Many years ago, when you asked someone what image comes to mind when they think of healthcare, they might have said ‘hospital’, ‘H logo’, ‘red cross’ or ‘stethoscope’. Today, there is a shift towards associating health(care) with the home. This is a return to how healthcare was designed over 100 years ago with midwives and doctors doing house calls. Innovation scholar Clay Christensen elegantly and accurately predicted this phenomenon in his book, The Innovator’s Prescription. Although the book was published a decade ago, his theory of disruption and decentralization stands the test of time, and we are seeing many of his predictions becoming reality for healthcare in this coming decade.

As Christensen predicted, heath systems around the world, including here in Canada, are shifting focus to the home and community. The home is seen as a care setting that is well positioned to address the significant unmet needs of people, families and healthcare providers, while maximizing precious public resources. A great recent example of this shift was shared by Dutch public servant Erik Gerritsen at Singularity University’s 2018 Exponential Medicine conference. He said, “We are moving care from waiting rooms to living rooms”. This vision statement has been backed by major policy reform where the Netherlands removed €2B from the ‘cure’ (hospital) budget and reallocated €1.5B to home, community and primary care.

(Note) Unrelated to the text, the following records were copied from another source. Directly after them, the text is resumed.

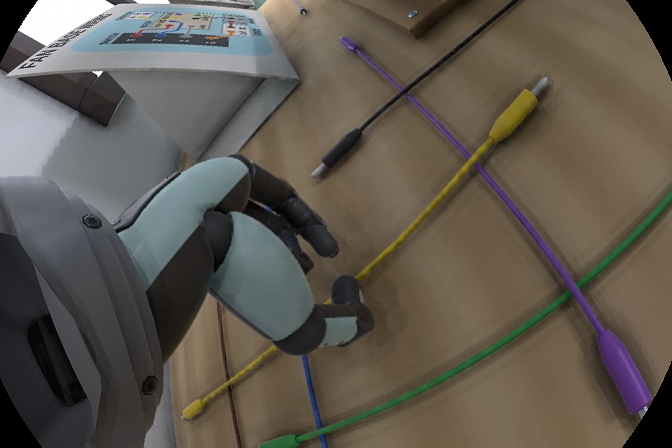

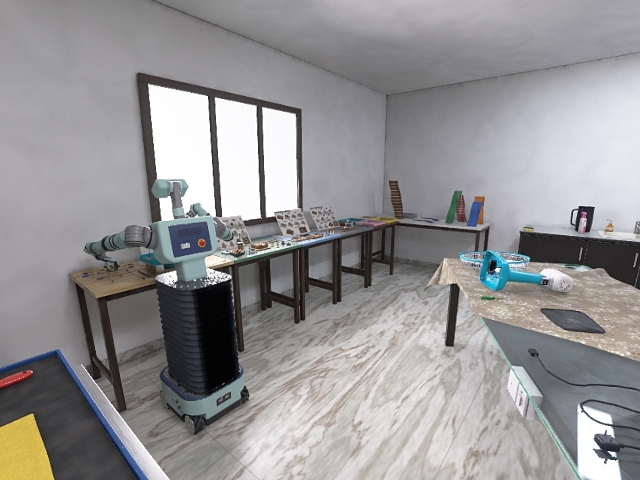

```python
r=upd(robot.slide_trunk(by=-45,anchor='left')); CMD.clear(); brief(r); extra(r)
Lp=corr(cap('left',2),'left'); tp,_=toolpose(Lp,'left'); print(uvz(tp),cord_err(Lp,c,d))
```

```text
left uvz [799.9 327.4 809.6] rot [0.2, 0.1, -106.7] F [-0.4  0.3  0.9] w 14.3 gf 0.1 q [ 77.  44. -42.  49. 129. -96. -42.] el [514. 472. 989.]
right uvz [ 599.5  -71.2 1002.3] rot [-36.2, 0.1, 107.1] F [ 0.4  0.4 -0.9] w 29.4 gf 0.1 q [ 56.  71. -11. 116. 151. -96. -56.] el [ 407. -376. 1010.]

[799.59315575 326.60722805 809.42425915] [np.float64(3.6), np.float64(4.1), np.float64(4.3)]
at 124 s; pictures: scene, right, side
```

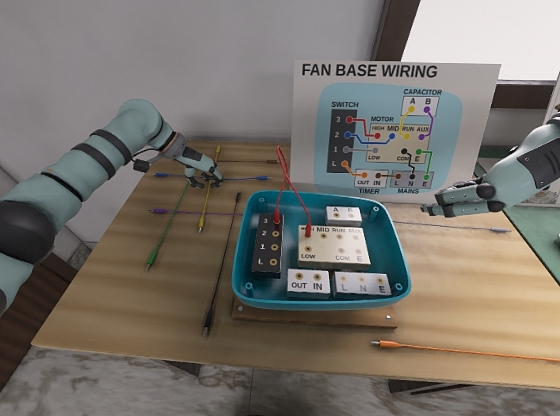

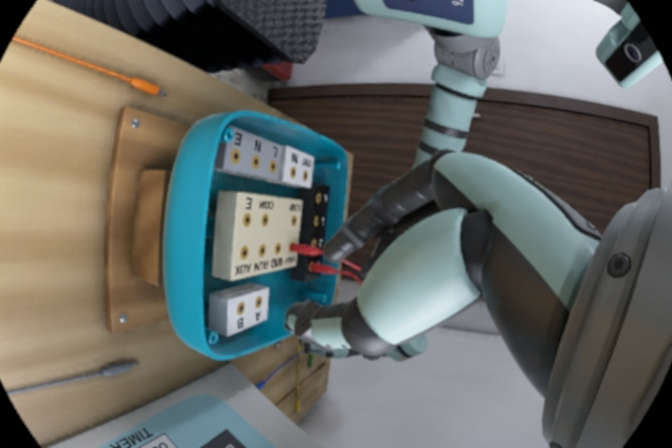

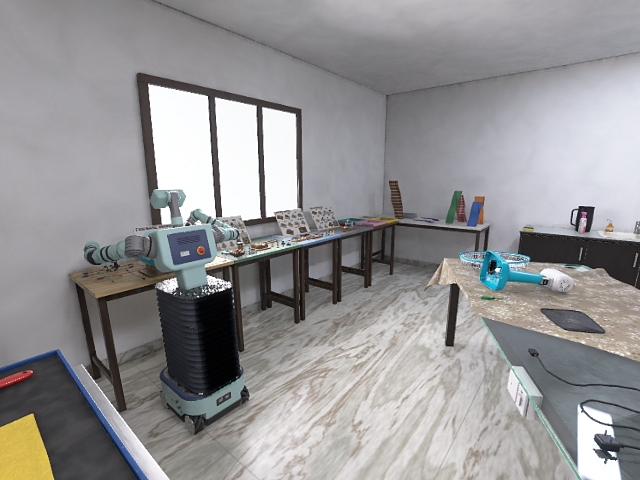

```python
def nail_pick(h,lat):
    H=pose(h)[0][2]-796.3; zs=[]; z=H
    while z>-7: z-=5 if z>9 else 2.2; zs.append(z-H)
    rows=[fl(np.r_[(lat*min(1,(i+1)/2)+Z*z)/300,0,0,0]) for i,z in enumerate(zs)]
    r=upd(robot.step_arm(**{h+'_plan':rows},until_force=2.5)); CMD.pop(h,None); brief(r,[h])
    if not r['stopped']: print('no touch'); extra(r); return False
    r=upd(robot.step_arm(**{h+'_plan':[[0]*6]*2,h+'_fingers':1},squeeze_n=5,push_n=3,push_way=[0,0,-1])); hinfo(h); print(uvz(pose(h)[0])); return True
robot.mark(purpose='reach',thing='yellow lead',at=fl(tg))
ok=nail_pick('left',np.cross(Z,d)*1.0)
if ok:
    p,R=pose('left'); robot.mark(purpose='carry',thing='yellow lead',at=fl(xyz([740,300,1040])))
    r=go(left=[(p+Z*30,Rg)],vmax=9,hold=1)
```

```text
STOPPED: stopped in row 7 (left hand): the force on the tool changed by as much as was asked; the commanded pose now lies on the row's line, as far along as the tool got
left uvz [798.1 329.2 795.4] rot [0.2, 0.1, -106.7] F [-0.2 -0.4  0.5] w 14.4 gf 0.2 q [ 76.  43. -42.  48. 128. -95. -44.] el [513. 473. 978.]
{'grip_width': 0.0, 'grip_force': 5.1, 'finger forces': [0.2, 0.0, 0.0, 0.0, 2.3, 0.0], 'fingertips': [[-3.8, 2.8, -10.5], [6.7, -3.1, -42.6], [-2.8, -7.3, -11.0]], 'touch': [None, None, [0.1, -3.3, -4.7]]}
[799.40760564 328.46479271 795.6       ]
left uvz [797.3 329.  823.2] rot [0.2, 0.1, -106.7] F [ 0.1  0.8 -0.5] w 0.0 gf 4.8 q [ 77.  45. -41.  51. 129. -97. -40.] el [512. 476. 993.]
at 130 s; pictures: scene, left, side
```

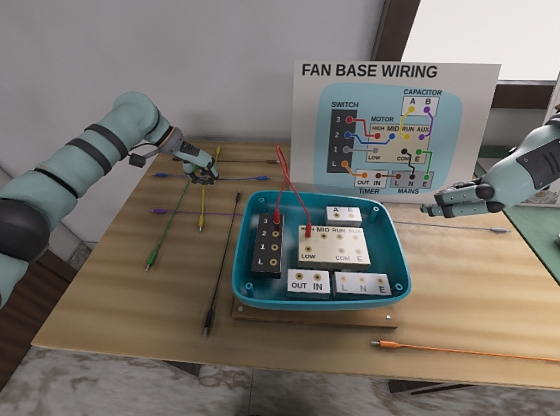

“The home setting and health services will become so synonymous that they may not be called home care; rather, they will just be modern health care” Steven Landers, MD, MPH, CEO - Visiting Nurse Association Health Group [1]

The future of healthcare is the Home

This year SE Health marks 110 years of bringing care to people in their homes across Canada. As we work towards our next century of impact, we are systematically sensing and mining the signals and trends reshaping healthcare to help drive our mission of Spreading Hope and Happiness to people wherever they live.

In early 2018, I was recruited by SE Health to establish a Futures team to guide the organization, our clients and the health system towards creating a brighter future of health at home. With the appropriate title of ‘Future Strategist’, I spend a lot of time watching, digesting and translating what is happening around the world. I am looking at the changing preferences of people as they age, emerging technologies, decentralization of services from institutions into homes, and new business models to unlock value for individuals, families and the health system.

The home setting offers a greenfield of opportunity to challenge old assumptions about how people want to – and can – receive health services, and self-manage with their families and communities in the face of health challenges. Accelerating the shift to the home means letting go of deeply-held beliefs and constraints about what people are able to do in the home – for example, beliefs around privacy, tech savviness, quality of home care services, and constraints of time, distance and space.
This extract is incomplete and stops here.